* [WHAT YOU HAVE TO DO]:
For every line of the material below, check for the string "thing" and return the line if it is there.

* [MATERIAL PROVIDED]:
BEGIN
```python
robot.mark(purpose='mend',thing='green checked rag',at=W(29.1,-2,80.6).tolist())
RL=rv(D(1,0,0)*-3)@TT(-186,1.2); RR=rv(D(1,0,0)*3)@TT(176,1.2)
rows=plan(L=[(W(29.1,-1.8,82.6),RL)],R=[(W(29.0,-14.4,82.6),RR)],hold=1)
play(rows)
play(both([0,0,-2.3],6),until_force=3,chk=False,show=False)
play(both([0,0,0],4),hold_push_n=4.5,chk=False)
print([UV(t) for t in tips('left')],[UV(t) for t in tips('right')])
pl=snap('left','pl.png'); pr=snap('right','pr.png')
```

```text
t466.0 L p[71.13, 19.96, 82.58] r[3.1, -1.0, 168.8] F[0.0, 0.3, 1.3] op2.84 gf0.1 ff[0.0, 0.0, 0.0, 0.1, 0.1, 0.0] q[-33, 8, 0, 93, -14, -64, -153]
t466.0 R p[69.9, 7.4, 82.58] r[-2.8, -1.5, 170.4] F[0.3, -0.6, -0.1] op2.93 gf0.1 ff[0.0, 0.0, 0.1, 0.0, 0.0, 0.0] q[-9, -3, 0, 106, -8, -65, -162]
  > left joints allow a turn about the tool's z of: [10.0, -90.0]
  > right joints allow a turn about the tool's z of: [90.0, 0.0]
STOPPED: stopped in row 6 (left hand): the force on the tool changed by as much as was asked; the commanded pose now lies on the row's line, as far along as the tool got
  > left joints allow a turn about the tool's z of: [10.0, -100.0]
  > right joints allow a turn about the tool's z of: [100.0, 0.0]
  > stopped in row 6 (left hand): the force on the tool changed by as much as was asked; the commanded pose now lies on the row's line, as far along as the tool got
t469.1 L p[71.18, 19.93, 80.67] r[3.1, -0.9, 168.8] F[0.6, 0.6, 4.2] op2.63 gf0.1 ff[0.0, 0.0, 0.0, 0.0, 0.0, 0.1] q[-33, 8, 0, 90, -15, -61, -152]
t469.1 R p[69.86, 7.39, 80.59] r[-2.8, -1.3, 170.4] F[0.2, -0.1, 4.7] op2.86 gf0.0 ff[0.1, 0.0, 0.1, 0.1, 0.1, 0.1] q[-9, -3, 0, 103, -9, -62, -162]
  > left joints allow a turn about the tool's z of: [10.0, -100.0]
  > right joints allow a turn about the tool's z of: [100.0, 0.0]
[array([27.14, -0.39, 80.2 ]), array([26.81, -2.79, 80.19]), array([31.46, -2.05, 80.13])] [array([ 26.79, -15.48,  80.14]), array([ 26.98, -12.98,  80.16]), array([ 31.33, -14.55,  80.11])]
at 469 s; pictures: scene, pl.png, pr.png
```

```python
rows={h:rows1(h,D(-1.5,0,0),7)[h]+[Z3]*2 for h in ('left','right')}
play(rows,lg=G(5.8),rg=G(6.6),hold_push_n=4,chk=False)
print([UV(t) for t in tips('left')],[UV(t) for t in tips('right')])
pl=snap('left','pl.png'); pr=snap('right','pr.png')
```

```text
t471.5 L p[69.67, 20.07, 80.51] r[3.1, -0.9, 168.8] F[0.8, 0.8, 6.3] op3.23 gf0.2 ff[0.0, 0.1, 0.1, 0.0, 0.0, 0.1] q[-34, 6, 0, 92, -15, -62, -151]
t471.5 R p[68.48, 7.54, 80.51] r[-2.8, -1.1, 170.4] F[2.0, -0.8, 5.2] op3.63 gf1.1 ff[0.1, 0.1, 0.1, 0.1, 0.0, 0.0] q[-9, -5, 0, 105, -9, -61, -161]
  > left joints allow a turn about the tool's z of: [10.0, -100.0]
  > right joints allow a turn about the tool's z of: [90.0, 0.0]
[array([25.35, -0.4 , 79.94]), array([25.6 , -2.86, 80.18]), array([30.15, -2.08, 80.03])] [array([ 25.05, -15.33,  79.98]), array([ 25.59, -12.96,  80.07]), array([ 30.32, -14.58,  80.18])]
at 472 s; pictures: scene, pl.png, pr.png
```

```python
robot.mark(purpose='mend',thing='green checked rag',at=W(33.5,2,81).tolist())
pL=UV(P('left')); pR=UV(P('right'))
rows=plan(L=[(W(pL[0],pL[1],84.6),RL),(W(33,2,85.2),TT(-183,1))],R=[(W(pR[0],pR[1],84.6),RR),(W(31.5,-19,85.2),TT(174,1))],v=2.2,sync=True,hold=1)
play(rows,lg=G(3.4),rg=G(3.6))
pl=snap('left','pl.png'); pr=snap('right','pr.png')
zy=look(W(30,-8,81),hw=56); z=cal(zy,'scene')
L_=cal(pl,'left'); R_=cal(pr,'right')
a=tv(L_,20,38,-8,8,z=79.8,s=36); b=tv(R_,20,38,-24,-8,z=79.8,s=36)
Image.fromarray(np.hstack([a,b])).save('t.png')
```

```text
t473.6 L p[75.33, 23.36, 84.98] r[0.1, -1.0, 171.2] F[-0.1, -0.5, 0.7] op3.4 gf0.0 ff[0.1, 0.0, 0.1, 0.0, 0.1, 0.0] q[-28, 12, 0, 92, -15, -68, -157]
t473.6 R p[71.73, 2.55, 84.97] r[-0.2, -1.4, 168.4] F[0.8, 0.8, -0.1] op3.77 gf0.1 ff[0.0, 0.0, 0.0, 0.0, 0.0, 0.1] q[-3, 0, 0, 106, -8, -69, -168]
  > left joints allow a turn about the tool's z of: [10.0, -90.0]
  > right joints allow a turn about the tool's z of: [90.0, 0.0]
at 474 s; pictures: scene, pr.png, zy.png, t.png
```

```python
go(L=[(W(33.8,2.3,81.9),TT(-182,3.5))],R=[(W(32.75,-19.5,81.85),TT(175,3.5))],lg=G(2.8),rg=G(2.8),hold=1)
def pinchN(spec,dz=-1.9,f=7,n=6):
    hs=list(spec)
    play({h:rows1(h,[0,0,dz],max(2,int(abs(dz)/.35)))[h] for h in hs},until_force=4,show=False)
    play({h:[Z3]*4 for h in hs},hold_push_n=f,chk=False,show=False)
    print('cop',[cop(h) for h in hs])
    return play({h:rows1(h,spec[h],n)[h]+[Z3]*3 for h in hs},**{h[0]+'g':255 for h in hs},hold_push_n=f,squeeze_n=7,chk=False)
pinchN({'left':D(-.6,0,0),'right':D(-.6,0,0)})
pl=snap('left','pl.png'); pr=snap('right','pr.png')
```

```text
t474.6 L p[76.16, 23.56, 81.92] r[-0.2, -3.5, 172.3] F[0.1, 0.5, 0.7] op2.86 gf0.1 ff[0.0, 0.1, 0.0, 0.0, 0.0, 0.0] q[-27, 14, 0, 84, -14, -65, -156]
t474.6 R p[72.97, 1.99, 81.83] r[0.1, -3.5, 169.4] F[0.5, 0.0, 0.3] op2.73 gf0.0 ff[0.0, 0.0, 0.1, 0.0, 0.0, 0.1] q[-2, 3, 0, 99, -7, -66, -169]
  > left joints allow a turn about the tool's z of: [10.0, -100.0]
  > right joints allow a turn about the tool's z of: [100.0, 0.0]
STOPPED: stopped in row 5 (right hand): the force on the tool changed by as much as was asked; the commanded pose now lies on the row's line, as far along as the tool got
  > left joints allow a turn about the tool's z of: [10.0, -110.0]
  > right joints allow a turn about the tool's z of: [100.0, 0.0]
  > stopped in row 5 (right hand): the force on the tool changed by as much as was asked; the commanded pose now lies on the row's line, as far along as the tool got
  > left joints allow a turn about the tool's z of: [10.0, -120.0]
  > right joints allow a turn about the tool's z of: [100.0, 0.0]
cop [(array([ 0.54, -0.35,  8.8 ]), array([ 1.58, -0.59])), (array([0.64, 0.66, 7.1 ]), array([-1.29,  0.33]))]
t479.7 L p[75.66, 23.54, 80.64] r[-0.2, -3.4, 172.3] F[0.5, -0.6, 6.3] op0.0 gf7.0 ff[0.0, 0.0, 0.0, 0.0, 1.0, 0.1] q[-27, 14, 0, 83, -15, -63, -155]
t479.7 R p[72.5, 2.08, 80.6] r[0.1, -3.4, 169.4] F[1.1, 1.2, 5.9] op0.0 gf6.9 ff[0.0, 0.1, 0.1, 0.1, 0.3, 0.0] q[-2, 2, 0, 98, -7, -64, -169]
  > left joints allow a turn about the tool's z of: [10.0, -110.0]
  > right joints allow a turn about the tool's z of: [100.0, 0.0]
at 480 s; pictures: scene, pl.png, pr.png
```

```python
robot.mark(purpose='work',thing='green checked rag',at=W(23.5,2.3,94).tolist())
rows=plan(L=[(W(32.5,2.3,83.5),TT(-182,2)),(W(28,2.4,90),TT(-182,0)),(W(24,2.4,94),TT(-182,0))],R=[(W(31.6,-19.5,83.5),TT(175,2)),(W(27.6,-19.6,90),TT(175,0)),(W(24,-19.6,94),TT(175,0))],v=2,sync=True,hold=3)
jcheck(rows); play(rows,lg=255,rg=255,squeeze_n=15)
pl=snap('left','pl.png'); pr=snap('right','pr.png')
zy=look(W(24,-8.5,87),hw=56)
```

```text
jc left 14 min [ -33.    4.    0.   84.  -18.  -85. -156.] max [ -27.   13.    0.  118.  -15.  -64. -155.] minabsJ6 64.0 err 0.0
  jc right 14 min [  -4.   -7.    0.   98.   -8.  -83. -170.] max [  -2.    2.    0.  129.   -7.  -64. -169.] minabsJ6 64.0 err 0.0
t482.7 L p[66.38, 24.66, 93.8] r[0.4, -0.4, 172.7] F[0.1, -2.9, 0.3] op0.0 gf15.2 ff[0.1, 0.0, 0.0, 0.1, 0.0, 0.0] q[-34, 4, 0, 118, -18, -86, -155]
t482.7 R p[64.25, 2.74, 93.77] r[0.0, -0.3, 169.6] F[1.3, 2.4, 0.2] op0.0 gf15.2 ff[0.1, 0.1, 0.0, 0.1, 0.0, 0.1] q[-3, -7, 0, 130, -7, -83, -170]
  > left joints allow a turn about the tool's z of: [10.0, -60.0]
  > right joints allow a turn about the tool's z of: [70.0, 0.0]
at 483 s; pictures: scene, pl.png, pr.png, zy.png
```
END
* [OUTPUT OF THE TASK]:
robot.mark(purpose='mend',thing='green checked rag',at=W(29.1,-2,80.6).tolist())
robot.mark(purpose='mend',thing='green checked rag',at=W(33.5,2,81).tolist())
robot.mark(purpose='work',thing='green checked rag',at=W(23.5,2.3,94).tolist())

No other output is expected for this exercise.